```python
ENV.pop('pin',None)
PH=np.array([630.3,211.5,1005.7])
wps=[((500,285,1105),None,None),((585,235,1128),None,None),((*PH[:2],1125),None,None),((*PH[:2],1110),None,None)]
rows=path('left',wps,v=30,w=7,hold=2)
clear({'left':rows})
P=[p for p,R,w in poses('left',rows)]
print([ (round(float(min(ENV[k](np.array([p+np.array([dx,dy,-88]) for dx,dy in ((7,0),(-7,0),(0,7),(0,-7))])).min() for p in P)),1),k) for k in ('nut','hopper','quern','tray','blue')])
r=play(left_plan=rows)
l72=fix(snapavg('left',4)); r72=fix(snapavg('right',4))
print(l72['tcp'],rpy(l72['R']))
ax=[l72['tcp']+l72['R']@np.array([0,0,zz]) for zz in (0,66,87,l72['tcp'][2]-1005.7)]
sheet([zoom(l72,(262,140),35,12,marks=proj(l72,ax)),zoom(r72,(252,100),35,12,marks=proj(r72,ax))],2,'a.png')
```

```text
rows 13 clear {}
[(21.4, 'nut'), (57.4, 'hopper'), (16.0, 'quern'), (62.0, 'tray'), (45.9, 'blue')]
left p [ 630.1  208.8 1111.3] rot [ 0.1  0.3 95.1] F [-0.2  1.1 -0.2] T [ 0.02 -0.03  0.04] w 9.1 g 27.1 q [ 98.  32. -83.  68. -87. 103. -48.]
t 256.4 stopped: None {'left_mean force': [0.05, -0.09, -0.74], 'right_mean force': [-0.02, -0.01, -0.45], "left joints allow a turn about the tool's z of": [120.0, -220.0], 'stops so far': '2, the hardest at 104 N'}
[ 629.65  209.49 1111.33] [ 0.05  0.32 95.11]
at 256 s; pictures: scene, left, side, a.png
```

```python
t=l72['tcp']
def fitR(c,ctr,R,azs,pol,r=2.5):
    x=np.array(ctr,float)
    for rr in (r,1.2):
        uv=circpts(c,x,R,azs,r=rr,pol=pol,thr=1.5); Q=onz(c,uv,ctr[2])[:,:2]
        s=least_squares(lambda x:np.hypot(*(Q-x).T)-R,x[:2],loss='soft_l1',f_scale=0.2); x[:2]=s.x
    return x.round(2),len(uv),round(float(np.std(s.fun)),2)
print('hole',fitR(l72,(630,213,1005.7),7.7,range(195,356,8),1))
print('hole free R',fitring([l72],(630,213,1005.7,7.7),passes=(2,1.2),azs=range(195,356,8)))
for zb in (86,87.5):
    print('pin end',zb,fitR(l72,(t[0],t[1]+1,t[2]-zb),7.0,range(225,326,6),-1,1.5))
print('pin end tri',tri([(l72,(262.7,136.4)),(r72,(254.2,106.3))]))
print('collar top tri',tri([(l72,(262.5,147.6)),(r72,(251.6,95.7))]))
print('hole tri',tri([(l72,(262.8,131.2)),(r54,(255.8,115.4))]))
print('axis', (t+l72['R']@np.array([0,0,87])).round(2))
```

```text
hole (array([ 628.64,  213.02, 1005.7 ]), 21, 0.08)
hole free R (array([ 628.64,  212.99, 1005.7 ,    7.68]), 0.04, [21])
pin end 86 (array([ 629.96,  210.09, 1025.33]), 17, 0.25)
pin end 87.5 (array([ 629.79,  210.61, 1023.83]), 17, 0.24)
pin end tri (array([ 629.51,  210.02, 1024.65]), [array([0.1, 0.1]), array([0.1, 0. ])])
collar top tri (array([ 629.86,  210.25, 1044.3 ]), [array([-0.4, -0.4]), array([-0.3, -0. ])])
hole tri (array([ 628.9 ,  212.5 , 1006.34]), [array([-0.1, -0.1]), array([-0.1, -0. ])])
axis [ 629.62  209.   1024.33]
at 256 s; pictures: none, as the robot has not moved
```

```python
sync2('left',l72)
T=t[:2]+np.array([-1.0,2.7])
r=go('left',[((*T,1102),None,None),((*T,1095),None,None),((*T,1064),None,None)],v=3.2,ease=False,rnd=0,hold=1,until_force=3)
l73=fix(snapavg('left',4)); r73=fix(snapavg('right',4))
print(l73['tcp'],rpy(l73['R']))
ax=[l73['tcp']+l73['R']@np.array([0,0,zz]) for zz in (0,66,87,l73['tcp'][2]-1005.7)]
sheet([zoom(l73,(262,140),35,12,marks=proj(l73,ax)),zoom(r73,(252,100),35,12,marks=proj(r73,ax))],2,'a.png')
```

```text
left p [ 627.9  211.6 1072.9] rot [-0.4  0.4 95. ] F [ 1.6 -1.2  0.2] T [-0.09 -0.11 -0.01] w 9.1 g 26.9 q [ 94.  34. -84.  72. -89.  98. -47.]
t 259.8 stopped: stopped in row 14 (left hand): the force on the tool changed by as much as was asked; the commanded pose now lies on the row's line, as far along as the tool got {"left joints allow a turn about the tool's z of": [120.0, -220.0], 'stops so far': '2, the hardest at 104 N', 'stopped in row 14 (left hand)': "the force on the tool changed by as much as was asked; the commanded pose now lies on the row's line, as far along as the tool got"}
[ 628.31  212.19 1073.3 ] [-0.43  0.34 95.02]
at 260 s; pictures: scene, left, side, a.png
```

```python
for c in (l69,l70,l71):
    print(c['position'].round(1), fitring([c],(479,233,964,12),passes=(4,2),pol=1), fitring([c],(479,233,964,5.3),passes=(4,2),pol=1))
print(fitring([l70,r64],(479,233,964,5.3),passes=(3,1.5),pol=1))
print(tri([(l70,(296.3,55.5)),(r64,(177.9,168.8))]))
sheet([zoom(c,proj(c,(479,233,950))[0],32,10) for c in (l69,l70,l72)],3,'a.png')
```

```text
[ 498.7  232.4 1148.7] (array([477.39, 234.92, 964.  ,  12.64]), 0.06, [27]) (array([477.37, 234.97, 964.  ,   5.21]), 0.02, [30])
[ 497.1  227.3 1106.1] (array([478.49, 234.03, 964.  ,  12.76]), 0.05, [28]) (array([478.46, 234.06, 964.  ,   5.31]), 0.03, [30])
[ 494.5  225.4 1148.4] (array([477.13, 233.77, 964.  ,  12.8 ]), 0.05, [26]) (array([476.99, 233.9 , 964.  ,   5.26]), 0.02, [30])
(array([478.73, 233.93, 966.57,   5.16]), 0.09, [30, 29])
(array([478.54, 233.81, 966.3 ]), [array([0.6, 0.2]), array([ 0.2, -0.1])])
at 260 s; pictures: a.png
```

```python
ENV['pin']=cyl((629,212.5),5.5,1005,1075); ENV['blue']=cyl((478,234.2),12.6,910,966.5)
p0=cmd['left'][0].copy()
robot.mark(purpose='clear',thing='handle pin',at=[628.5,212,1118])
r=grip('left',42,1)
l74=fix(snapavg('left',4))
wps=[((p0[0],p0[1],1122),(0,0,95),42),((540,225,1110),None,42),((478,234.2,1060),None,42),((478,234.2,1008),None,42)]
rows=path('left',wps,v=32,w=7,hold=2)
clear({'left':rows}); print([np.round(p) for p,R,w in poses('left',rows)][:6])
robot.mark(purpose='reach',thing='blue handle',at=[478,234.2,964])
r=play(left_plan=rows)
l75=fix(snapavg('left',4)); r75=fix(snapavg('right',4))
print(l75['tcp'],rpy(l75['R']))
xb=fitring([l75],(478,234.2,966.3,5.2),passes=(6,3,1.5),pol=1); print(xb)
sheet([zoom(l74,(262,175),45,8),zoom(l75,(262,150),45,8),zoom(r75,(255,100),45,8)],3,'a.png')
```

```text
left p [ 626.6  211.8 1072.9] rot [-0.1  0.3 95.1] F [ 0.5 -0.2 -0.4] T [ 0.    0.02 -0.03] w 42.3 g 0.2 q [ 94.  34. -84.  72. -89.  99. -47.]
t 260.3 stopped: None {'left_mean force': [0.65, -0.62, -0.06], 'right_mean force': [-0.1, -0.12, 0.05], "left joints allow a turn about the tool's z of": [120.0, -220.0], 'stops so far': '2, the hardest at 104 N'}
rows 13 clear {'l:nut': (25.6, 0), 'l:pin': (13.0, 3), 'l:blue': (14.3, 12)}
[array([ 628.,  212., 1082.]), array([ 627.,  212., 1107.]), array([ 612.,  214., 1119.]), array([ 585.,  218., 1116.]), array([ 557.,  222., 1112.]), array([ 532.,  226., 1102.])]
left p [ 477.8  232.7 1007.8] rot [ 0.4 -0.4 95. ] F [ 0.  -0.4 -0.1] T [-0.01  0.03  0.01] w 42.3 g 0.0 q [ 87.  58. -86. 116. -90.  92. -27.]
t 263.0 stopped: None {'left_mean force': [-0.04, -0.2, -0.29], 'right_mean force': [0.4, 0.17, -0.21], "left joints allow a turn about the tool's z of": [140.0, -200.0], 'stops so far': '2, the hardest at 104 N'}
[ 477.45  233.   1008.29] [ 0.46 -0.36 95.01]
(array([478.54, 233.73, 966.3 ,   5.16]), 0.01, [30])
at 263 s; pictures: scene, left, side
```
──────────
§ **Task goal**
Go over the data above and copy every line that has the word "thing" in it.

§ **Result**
robot.mark(purpose='clear',thing='handle pin',at=[628.5,212,1118])
robot.mark(purpose='reach',thing='blue handle',at=[478,234.2,964])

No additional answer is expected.